Tipicamente, a frequenze maggiori di qualche decina di MHz, i fenomeni dissipativi prevalgono ed il comportamento è resistivo (in ac). Aumentando ancora la frequenza l’efficacia della ferrite diminuisce perché inizia ad essere cortocircuitata dalla capacità parassita, in parallelo all’induttanza.
Scegliere una ferrite con corrente nominale almeno doppia della massima corrente di carico attesa per il ramo di alimentazione filtrato. Questo garantisce di evitare saturazioni del nucleo.
- Stabilire la massima resistenza serie accettabile e ridurre al minimo la resistenza in continua del filtro, in modo da ridurre cadute di tensione.
- Stabilire la banda di frequenza entro cui desideriamo avere attenuazione.
- Verificare in simulazione che la presenza del filtro non porti la tensione al di sotto o in prossimità dei minimi di specifica del dispositivo alimentato, in nessuna condizione operativa.
- Verificare in simulazione che eventuali antirisonanze non violino il valore di impedenza Target per alcuna frequenza nel range operativo. Aggiungere un condensatore di decoupling qualora si presentino violazioni ed aggiustarne il valore in simulazione.
- Verificare in simulazione la risposta a transiente del circuito di alimentazione con filtro, per verificare l’assenza di overshoot ed oscillazioni che possano violare i limiti raccomandati imposti dai componenti alimentati.
- Verificare in simulazione l’impedenza di trasferimento dell’isola di alimentazione a valle del filtro rispetto ad altri rami del sistema di alimentazione per decidere se l’attenuazione ottenuta sia soddisfacente.
L’applicazione delle ferriti risulta in generale conveniente quando si debbano isolare circuiti analogici sensibili al rumore in una applicazione mista, con circuiteria analogica e digitale aventi sensibilità diverse.

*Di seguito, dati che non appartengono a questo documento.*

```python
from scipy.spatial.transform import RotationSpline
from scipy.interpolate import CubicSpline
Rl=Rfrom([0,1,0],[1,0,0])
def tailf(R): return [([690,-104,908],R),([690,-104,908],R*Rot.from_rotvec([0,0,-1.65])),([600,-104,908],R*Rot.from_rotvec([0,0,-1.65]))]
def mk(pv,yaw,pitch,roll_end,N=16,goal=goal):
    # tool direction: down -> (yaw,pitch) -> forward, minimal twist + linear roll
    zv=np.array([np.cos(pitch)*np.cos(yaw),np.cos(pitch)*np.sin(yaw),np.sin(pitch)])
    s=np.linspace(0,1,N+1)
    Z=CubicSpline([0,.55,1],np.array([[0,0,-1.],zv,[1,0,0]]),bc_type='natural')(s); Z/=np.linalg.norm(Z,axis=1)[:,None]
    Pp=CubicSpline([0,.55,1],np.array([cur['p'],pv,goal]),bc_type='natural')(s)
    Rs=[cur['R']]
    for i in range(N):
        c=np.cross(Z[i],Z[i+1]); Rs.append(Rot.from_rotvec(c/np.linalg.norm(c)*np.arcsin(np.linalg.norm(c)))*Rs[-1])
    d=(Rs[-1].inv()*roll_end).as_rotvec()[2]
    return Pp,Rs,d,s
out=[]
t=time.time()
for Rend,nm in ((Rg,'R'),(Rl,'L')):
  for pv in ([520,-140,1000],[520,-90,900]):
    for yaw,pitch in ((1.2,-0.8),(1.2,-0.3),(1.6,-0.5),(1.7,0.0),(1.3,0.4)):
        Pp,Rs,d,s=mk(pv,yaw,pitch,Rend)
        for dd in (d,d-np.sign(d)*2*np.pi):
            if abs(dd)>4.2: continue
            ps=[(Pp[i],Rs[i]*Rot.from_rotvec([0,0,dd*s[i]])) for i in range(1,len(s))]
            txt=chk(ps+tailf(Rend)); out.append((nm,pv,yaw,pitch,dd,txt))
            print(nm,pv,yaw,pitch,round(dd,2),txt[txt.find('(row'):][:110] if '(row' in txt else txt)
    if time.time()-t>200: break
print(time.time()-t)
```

Esistono anche nuclei in ferrite ad anello, montati in modo da avvolgere stretamente entrambi i conduttori di alimentazione di un circuito o apparecchiatura. La presenza di correnti di modo comune crea però un campo risultante diverso da zero e dissipazione nella ferrite. Questa si presenta quindi come una impedenza serie bassissima per le correnti funzionali dell’apparecchiatura, ma come impedenza significativa che dissipa in calore l’energia associata a correnti di disturbo sovraimposto. Sono questi i rigonfiamenti che notiamo ad esempio sui cavi di alimentazione dei moderni monitor da computer.
Simulazioni su SPICE
LTspice, il programma di simulazione generosamente reso disponibile da Linear Technology, è sempre più diffuso ed usato, non ha restrizioni nel numero di nodi del circuito e di componenti e grazie anche al supporto di una community online.
Proviamo ora a completare progressivamente il circuito in cui la ferrite è inserita e verificarne il comportamento a livello sistema invece che singolo componente. Aggiungiamo, quindi, un condensatore da 100 nF che rappresenta il decoupling locale dell’alimentazione che intendiamo filtrare.
A bassa e media frequenza l’impedenza è relativamente bassa, la ferrite ha basse perdite ferromagnetiche e si comporta, quindi, come un induttore. A frequenze maggiori di qualche MHz, i fenomeni dissipativi prevalgono e l’impedenza aumenta fino a presentare un picco per poi decrescere.
Per il componente scelto, il picco si ha nei dintorni di 250 MHz ma l’impedenza si mantiene significativa fino a ben oltre 1 GHz, promettendo una certa efficacia nel filtraggio del rumore ad alta frequenza.
Questo approssimazione può essere in parte dovuta alla corrente di carico in continua (abbiamo usato 1A per un componente con corrente nominale di 0.4A), ma si consiglia comunque di acquisire misure sul componente scelto per applicazioni critiche ed, eventualmente, procedere ad un aggiustamento fine dei parametri del modello Spice.